As illustrated in Figure 2, the best method for creating messages may be to use a combination of tailoring and targeting. In this case, health communicators may benefit from the concept of goodness of fit, which reflects how well the content of targeted messages, taken from composite group characteristics, maps on to the content of tailored messages that are derived from individual traits. Kreuter and colleagues, in their 2000 Health Education Research study, reported that there were no significant differences in participants’ behavioral, cognitive, and affective responses between targeted and tailored messages, provided that the targeted message was a good fit for the individual’s behavioral characteristics.

In a similar vein, it may be possible to use targeted messages, such as those that are culturally relevant to a given population, to produce the same behavioral outcomes as tailored messages. For example, in their 2004 study published in American Journal of Health Behavior, Kreuter and colleagues reported that cancer prevention messages targeted to sociocultural constructs such as religiosity, racial pride, collectivism, and time orientation, performed nearly as well as tailored messages in increasing mammography screening and fruit and vegetable consumption. Targeting subgroups using these sociocultural variables may be just as effective but less costly than tailoring messages to individuals. When applying goodness of fit to health messages, the challenge is to determine which variables will result in good-fitting messages and whether a targeted message that is a good fit results in outcomes similar to individually tailored messages.

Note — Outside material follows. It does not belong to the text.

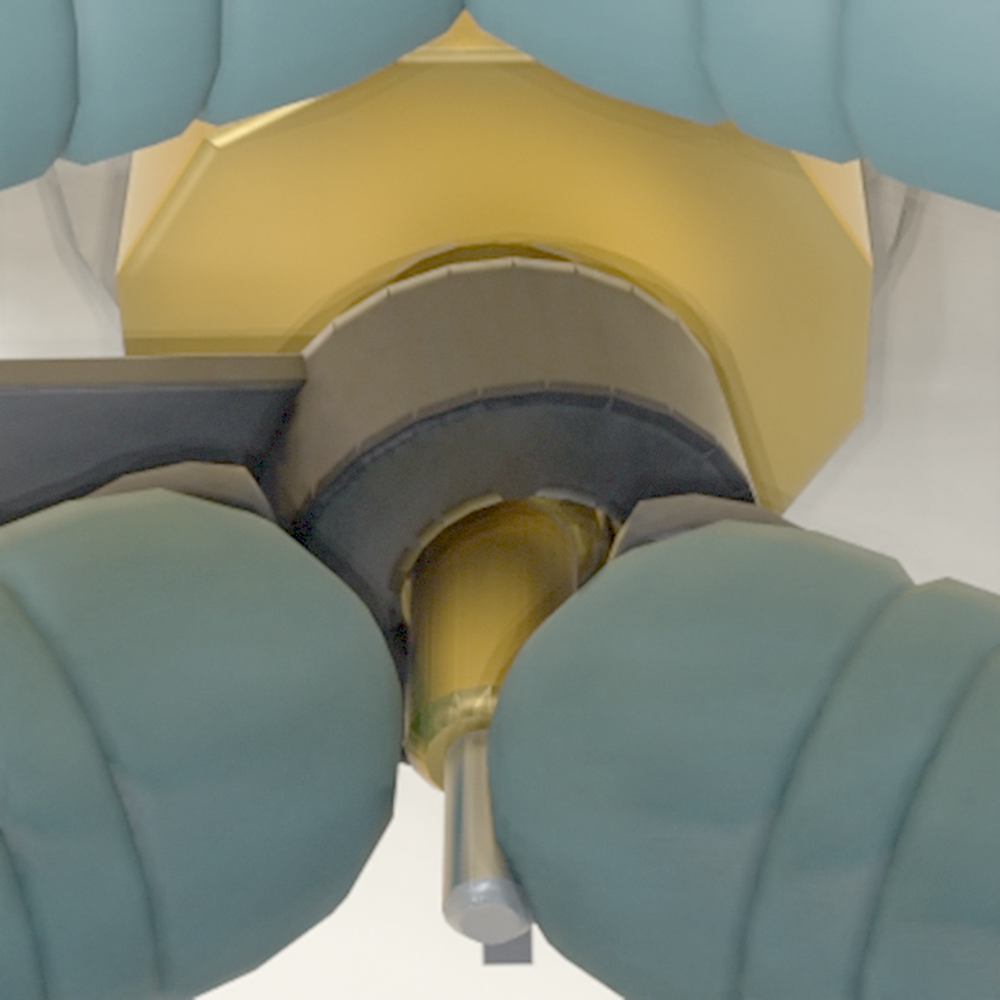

Health messages must achieve some level of personal relevance in order to affect behavioral change. For this reason, careful planning is required to find a balance between campaign resources and message effectiveness. While message tailoring requires individual assessment of each audience member and is best for complex behaviors, message targeting is best when the behavior is relatively simple (e.g., a one-time behavior) and if resources are not available to do individual assessment. A combination of targeting and tailoring (i.e., a goodness of fit model), is the ideal communication strategy for message effectiveness and resource efficiency when the behavior is not overly complex. In the end, only extensive research on the behavior and its relationship to audience characteristics can determine whether to use tailored or targeted strategies and produce effective marketing campaigns.